Jesus will raise us up physically from the dead. Jesus will also raise us spiritually. The empty tomb also means we live with peace and purpose. Jesus told Mary, Do not hold on to me, for I have not yet returned to the Father. Go instead to my brothers and tell them, ‘I am returning to my Father and your Father, to my God and your God.’” “My brothers,” Jesus called them. Jesus didn’t call them, “traitors,” or “scaredy-cats.” Jesus doesn’t kick them out of the family and the church. Jesus says, “my father and YOUR Father, my God and YOUR God.” The empty tomb announces that God the Father accepted his Son’s holy life and sacrificial death as the full payment for the world’s sins – including the sins of the disciples and your sins and mine.

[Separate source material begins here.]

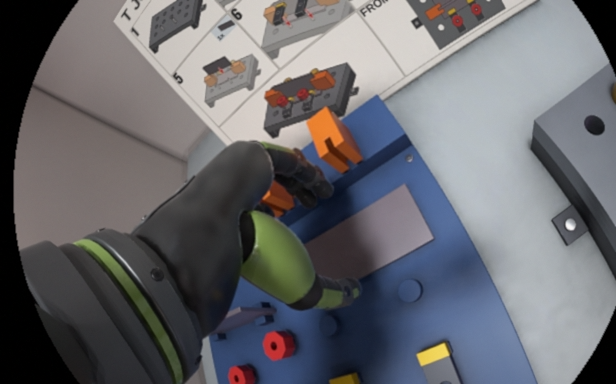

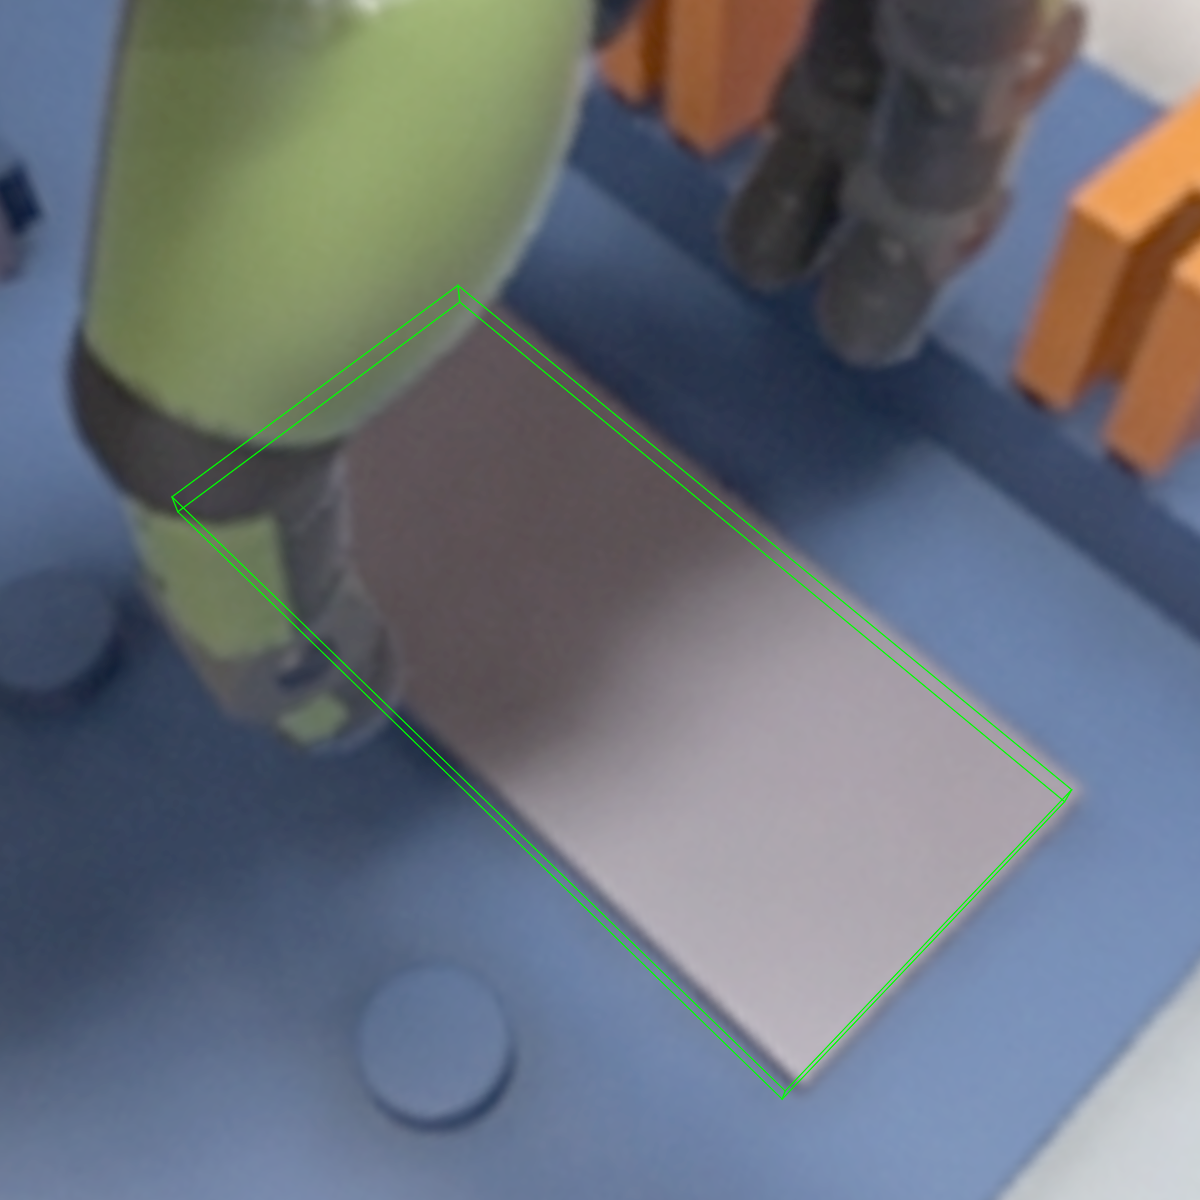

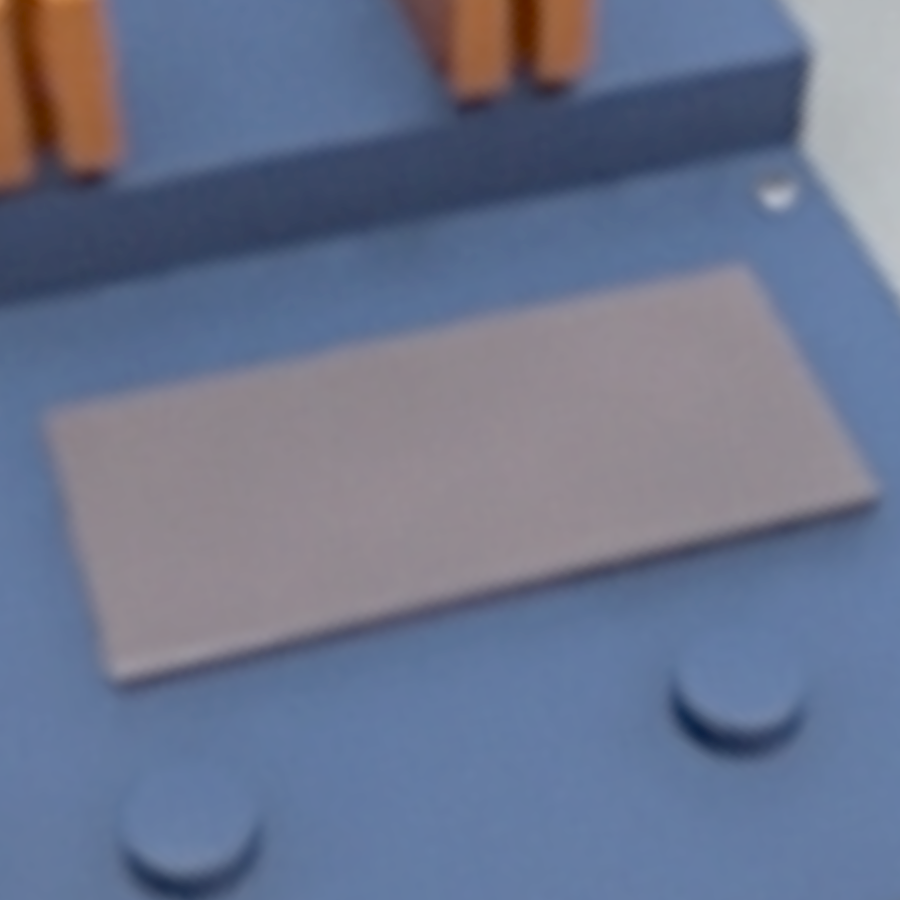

The empty tomb proclaims peace. The empty tomb also proclaims purpose.

I don’t know what Mary Magdalene did with those spices. Did she use them on someone else? Did she keep them as a memento? She didn’t use them on Jesus. Instead Jesus used Mary as an apostle to the Apostles. Jesus sent Mary for the sole purpose of proclaiming peace to the Apostles and in turn the Apostles would be sent to proclaim to peace to the world. That was their mission for the rest of their lives, and as Christians that mission is now our mission. It’s our turn. We turn from “Come and See” investigation to our “Go and Tell” purpose. Share the good news of the empty tomb. Don’t just tell people how your Easter weekend was. Tell them what your Easter means. Tell them your Easter was empty, and that empty never felt so good. An empty tomb means a full life, a life filled with forgiveness and filled with peace and filled with joy. Amen.